BY ZACHARY STIEBER February 25, 2020 Updated: February 25, 2020
Americans should prepare for community spread of the new coronavirus, with families sitting down and explaining that there could very well be a rapid, sudden increase in the number of patients, a top federal health official said on Feb. 25.
In an escalation from previous warnings, Dr. Nancy Messonnier, a Centers for Disease Control and Prevention (CDC) official, said Americans should prepare for their lives to be disrupted by spread of the new virus, including closures of schools and businesses.
She told reporters in a phone call that the number of cases popping up without a known source of exposure in Italy, Iran, South Korea, and other countries “makes all of us feel that the risk of spread in the United States is increasing.”
Messonnier recounted sitting down with her family at breakfast on Feb. 25 and telling her children that they’re likely not at risk of getting infected with COVID-19 at the moment, but that the family needed to be prepared for their lives to significantly change.
With no vaccine and no proven treatment for the virus, health officials are focusing on non-pharmaceutical interventions, which includes three categories: personal, community, and environmental. Personal interventions include routine recommendations such as washing hands and staying home when sick, and measures specific to pandemics such as people voluntarily isolating themselves at home even if they’re not sick if a member of their household has become ill.
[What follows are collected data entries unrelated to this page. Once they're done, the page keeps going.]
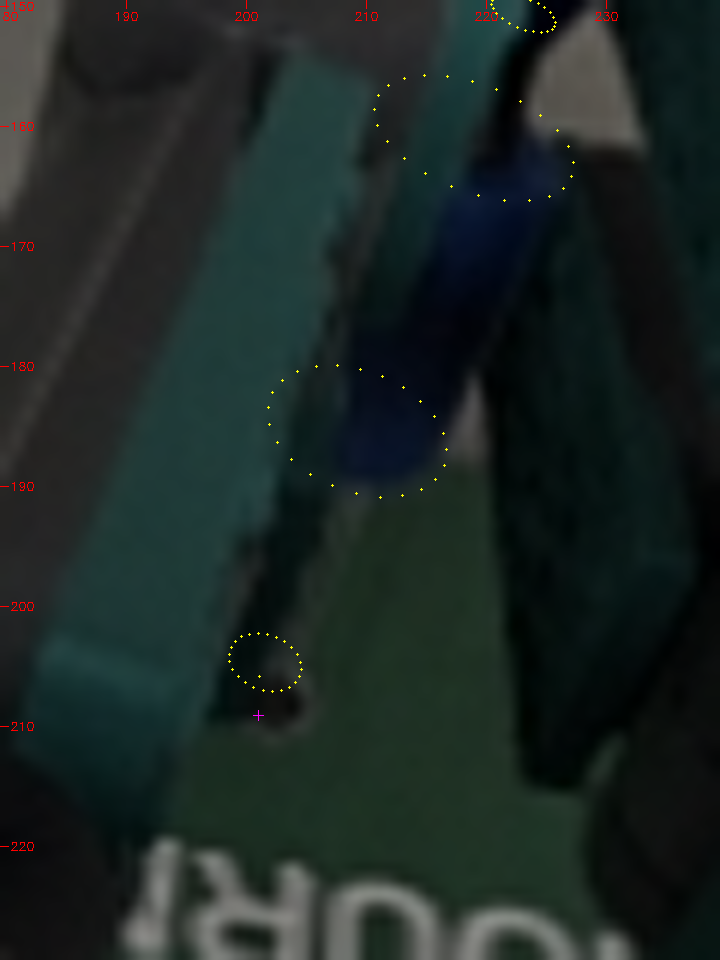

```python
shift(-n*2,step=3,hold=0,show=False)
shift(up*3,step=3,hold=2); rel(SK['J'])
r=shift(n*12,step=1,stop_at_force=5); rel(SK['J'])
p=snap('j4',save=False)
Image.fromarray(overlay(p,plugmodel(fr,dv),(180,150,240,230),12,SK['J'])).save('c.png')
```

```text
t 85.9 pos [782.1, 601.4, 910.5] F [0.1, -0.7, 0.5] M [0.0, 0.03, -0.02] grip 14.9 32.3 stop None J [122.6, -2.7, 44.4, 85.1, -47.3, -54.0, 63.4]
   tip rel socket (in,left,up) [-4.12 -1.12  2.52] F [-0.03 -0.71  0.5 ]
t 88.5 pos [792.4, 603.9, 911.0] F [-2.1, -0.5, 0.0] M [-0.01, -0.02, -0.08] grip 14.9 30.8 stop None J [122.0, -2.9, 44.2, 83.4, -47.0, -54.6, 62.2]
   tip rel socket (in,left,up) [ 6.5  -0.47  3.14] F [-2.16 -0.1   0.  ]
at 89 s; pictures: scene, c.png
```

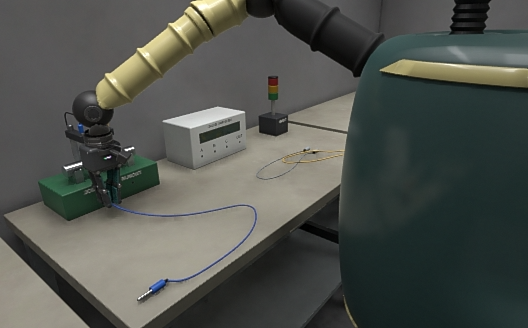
Community interventions can include closing schools and transitioning to Internet-based teleschooling and changing business meetings from in-person to online as well as locales postponing or cancelling large gatherings.
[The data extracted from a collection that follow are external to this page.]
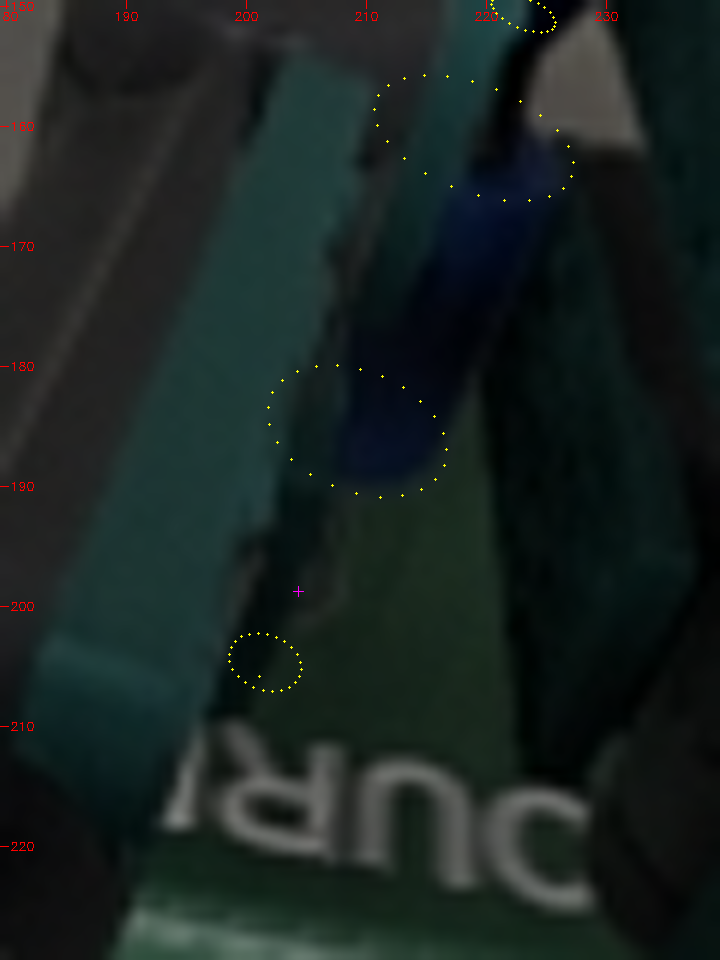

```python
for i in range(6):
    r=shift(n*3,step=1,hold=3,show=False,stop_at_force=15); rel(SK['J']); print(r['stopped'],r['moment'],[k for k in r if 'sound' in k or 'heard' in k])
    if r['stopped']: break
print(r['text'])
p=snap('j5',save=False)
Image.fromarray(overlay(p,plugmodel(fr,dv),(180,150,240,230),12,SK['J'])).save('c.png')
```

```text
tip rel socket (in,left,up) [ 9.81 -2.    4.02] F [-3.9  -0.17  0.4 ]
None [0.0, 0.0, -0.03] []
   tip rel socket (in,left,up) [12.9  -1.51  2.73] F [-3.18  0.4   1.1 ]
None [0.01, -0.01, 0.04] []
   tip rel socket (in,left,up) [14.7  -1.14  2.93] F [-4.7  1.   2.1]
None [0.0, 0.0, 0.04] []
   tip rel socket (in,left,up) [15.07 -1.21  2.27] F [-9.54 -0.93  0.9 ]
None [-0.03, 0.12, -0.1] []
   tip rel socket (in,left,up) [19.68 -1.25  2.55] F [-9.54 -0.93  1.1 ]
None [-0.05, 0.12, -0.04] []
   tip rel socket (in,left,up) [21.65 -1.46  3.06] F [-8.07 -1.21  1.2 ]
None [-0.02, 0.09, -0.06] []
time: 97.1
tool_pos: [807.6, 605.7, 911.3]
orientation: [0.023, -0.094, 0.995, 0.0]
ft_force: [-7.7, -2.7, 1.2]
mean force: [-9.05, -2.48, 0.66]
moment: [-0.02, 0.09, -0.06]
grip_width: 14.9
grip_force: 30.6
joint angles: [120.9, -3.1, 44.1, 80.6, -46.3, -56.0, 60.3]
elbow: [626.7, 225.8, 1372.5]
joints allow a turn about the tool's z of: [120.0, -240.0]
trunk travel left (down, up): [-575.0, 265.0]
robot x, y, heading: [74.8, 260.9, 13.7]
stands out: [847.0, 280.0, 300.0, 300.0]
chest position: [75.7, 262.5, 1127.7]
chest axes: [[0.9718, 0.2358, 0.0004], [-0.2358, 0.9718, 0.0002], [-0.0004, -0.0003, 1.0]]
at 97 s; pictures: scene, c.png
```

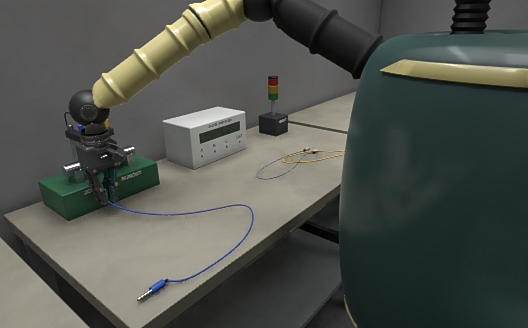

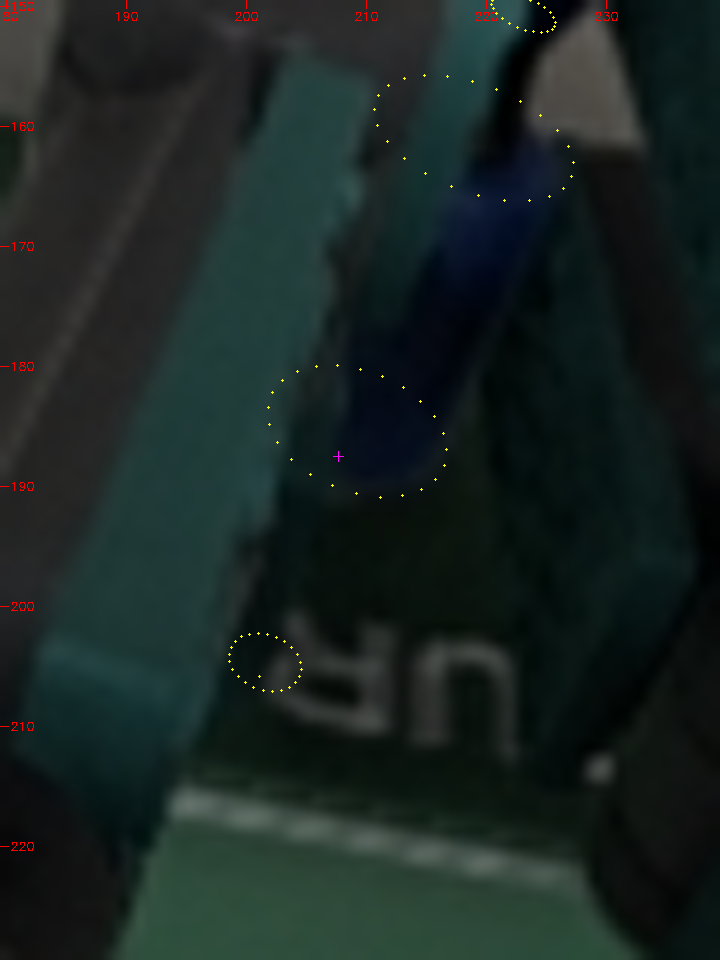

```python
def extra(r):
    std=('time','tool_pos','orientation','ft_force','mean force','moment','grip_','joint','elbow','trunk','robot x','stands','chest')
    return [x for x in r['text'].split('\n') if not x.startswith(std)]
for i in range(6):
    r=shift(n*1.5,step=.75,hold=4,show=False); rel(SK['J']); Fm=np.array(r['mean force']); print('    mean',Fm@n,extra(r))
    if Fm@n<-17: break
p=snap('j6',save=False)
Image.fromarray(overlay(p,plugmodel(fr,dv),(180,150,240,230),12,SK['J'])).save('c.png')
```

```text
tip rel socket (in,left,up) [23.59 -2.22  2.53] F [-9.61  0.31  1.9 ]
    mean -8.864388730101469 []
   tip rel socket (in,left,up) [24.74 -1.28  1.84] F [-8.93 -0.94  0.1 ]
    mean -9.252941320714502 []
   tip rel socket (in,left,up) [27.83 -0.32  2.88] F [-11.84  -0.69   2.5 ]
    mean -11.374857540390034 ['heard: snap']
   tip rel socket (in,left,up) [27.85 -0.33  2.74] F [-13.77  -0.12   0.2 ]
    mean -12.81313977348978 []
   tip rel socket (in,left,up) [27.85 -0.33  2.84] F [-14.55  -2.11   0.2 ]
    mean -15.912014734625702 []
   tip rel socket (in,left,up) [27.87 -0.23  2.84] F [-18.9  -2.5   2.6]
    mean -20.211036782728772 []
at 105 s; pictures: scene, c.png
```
Adults should contact school officials and ask about plans for teleschooling and their workplace to look into working from home. People could miss work and lose income, Messonnier said.
“These are things that people need to start thinking about now,” she said.
Environmental interventions primarily revolve around cleaning surfaces.
Local communities will need to decide on which interventions to implement.
The virus emerged in China in December 2019 and has since spread to dozens of countries, with a rapid increase in the number of cases in Italy, Iran, and South Korea this week, among other nations. The virus causes a disease that has similar symptoms to influenza, including fever, headache, and difficulty breathing.
The United States has not adjusted which people should be tested, even as the virus spreads rapidly in countries outside of China, but authorities are discussing shifting the case definition and would likely do so if community spread starts occurring, Messonnier said.
Twelve state or local health departments are now equipped to test locally for the virus, an increase from four late last week. Testing locally is critical because of faster turnaround, Kelly Wroblewski, director of infectious diseases for the Association of Public Health Laboratories, told The Epoch Times.